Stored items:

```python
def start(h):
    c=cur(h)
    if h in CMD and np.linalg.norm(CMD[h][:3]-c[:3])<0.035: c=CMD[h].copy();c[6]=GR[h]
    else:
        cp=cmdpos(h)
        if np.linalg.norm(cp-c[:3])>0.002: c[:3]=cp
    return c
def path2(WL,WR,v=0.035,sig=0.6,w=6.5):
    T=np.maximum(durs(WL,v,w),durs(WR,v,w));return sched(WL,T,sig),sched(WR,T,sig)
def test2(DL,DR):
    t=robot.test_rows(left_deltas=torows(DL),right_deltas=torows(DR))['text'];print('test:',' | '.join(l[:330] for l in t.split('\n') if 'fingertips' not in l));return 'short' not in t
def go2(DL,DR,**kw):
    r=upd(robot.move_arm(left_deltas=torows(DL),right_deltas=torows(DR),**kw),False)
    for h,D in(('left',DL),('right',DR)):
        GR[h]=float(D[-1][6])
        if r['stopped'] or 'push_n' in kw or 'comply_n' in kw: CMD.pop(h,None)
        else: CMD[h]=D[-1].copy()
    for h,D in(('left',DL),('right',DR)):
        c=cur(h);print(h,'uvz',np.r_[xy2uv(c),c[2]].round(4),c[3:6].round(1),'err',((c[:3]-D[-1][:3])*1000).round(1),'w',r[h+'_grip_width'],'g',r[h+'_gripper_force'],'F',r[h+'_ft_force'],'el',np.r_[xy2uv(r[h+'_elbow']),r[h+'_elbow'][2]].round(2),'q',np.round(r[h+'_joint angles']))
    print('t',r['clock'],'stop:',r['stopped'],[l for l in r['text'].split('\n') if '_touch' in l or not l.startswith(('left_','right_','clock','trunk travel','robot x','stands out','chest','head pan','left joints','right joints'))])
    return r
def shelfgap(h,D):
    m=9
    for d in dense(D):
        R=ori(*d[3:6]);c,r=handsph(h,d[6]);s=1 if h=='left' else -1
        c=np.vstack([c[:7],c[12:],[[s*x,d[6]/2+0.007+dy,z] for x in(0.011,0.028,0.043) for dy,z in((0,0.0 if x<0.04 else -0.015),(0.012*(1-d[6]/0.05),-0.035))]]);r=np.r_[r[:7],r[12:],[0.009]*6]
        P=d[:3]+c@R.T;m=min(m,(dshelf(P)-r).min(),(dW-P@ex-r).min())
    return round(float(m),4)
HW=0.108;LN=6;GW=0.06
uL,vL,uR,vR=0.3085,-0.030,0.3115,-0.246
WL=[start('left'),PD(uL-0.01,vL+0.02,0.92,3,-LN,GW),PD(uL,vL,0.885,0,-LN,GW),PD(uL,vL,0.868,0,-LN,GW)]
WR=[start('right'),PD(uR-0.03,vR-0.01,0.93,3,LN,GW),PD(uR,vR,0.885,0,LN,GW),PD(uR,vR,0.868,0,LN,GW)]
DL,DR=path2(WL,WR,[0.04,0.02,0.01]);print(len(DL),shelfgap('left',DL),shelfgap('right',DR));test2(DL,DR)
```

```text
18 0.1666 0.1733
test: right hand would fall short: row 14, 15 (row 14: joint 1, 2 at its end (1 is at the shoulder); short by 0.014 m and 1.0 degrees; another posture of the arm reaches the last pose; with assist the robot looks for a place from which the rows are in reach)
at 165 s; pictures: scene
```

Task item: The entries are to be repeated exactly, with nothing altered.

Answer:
```python
def start(h):
    c=cur(h)
    if h in CMD and np.linalg.norm(CMD[h][:3]-c[:3])<0.035: c=CMD[h].copy();c[6]=GR[h]
    else:
        cp=cmdpos(h)
        if np.linalg.norm(cp-c[:3])>0.002: c[:3]=cp
    return c
def path2(WL,WR,v=0.035,sig=0.6,w=6.5):
    T=np.maximum(durs(WL,v,w),durs(WR,v,w));return sched(WL,T,sig),sched(WR,T,sig)
def test2(DL,DR):
    t=robot.test_rows(left_deltas=torows(DL),right_deltas=torows(DR))['text'];print('test:',' | '.join(l[:330] for l in t.split('\n') if 'fingertips' not in l));return 'short' not in t
def go2(DL,DR,**kw):
    r=upd(robot.move_arm(left_deltas=torows(DL),right_deltas=torows(DR),**kw),False)
    for h,D in(('left',DL),('right',DR)):
        GR[h]=float(D[-1][6])
        if r['stopped'] or 'push_n' in kw or 'comply_n' in kw: CMD.pop(h,None)
        else: CMD[h]=D[-1].copy()
    for h,D in(('left',DL),('right',DR)):
        c=cur(h);print(h,'uvz',np.r_[xy2uv(c),c[2]].round(4),c[3:6].round(1),'err',((c[:3]-D[-1][:3])*1000).round(1),'w',r[h+'_grip_width'],'g',r[h+'_gripper_force'],'F',r[h+'_ft_force'],'el',np.r_[xy2uv(r[h+'_elbow']),r[h+'_elbow'][2]].round(2),'q',np.round(r[h+'_joint angles']))
    print('t',r['clock'],'stop:',r['stopped'],[l for l in r['text'].split('\n') if '_touch' in l or not l.startswith(('left_','right_','clock','trunk travel','robot x','stands out','chest','head pan','left joints','right joints'))])
    return r
def shelfgap(h,D):
    m=9
    for d in dense(D):
        R=ori(*d[3:6]);c,r=handsph(h,d[6]);s=1 if h=='left' else -1
        c=np.vstack([c[:7],c[12:],[[s*x,d[6]/2+0.007+dy,z] for x in(0.011,0.028,0.043) for dy,z in((0,0.0 if x<0.04 else -0.015),(0.012*(1-d[6]/0.05),-0.035))]]);r=np.r_[r[:7],r[12:],[0.009]*6]
        P=d[:3]+c@R.T;m=min(m,(dshelf(P)-r).min(),(dW-P@ex-r).min())
    return round(float(m),4)
HW=0.108;LN=6;GW=0.06
uL,vL,uR,vR=0.3085,-0.030,0.3115,-0.246
WL=[start('left'),PD(uL-0.01,vL+0.02,0.92,3,-LN,GW),PD(uL,vL,0.885,0,-LN,GW),PD(uL,vL,0.868,0,-LN,GW)]
WR=[start('right'),PD(uR-0.03,vR-0.01,0.93,3,LN,GW),PD(uR,vR,0.885,0,LN,GW),PD(uR,vR,0.868,0,LN,GW)]
DL,DR=path2(WL,WR,[0.04,0.02,0.01]);print(len(DL),shelfgap('left',DL),shelfgap('right',DR));test2(DL,DR)
```

```text
18 0.1666 0.1733
test: right hand would fall short: row 14, 15 (row 14: joint 1, 2 at its end (1 is at the shoulder); short by 0.014 m and 1.0 degrees; another posture of the arm reaches the last pose; with assist the robot looks for a place from which the rows are in reach)
at 165 s; pictures: scene
```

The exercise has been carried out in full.